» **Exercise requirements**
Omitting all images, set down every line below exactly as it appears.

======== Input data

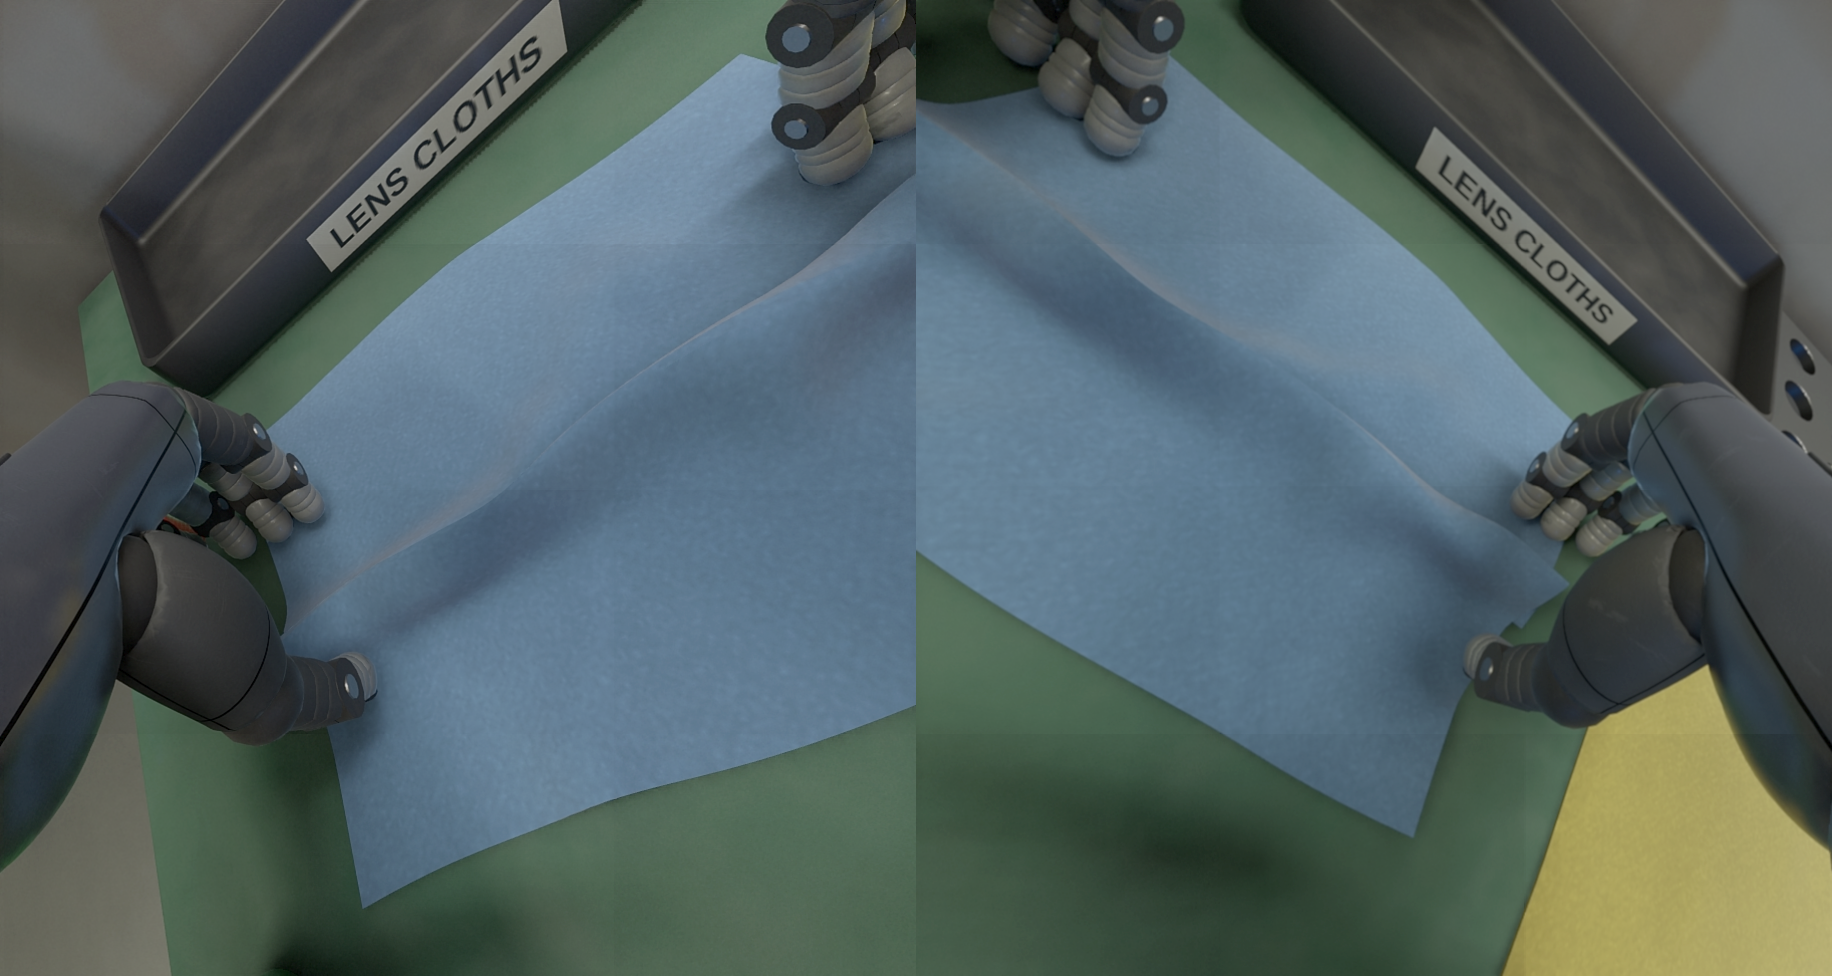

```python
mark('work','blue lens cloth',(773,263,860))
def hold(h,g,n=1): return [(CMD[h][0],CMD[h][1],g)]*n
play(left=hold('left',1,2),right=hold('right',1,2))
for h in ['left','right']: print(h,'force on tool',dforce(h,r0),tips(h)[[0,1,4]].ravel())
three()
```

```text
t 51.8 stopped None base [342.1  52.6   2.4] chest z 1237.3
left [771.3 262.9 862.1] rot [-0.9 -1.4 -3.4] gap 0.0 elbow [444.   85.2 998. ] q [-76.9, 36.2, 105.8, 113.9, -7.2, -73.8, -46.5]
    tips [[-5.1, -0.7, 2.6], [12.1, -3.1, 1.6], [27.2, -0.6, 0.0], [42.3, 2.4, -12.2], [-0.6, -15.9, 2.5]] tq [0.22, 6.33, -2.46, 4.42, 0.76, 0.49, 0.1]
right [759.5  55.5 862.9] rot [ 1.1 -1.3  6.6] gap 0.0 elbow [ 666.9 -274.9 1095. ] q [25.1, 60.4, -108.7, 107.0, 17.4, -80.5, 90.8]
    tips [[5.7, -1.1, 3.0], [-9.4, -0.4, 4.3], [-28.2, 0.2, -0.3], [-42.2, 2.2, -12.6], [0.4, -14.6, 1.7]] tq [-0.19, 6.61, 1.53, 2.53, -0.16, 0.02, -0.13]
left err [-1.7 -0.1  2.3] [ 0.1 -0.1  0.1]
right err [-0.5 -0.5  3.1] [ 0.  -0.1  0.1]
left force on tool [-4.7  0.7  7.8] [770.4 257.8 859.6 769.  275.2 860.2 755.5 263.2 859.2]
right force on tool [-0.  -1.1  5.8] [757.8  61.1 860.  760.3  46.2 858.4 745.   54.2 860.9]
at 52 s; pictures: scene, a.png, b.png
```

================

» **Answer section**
```python
mark('work','blue lens cloth',(773,263,860))
def hold(h,g,n=1): return [(CMD[h][0],CMD[h][1],g)]*n
play(left=hold('left',1,2),right=hold('right',1,2))
for h in ['left','right']: print(h,'force on tool',dforce(h,r0),tips(h)[[0,1,4]].ravel())
three()
```

```text
t 51.8 stopped None base [342.1  52.6   2.4] chest z 1237.3
left [771.3 262.9 862.1] rot [-0.9 -1.4 -3.4] gap 0.0 elbow [444.   85.2 998. ] q [-76.9, 36.2, 105.8, 113.9, -7.2, -73.8, -46.5]
    tips [[-5.1, -0.7, 2.6], [12.1, -3.1, 1.6], [27.2, -0.6, 0.0], [42.3, 2.4, -12.2], [-0.6, -15.9, 2.5]] tq [0.22, 6.33, -2.46, 4.42, 0.76, 0.49, 0.1]
right [759.5  55.5 862.9] rot [ 1.1 -1.3  6.6] gap 0.0 elbow [ 666.9 -274.9 1095. ] q [25.1, 60.4, -108.7, 107.0, 17.4, -80.5, 90.8]
    tips [[5.7, -1.1, 3.0], [-9.4, -0.4, 4.3], [-28.2, 0.2, -0.3], [-42.2, 2.2, -12.6], [0.4, -14.6, 1.7]] tq [-0.19, 6.61, 1.53, 2.53, -0.16, 0.02, -0.13]
left err [-1.7 -0.1  2.3] [ 0.1 -0.1  0.1]
right err [-0.5 -0.5  3.1] [ 0.  -0.1  0.1]
left force on tool [-4.7  0.7  7.8] [770.4 257.8 859.6 769.  275.2 860.2 755.5 263.2 859.2]
right force on tool [-0.  -1.1  5.8] [757.8  61.1 860.  760.3  46.2 858.4 745.   54.2 860.9]
at 52 s; pictures: scene, a.png, b.png
```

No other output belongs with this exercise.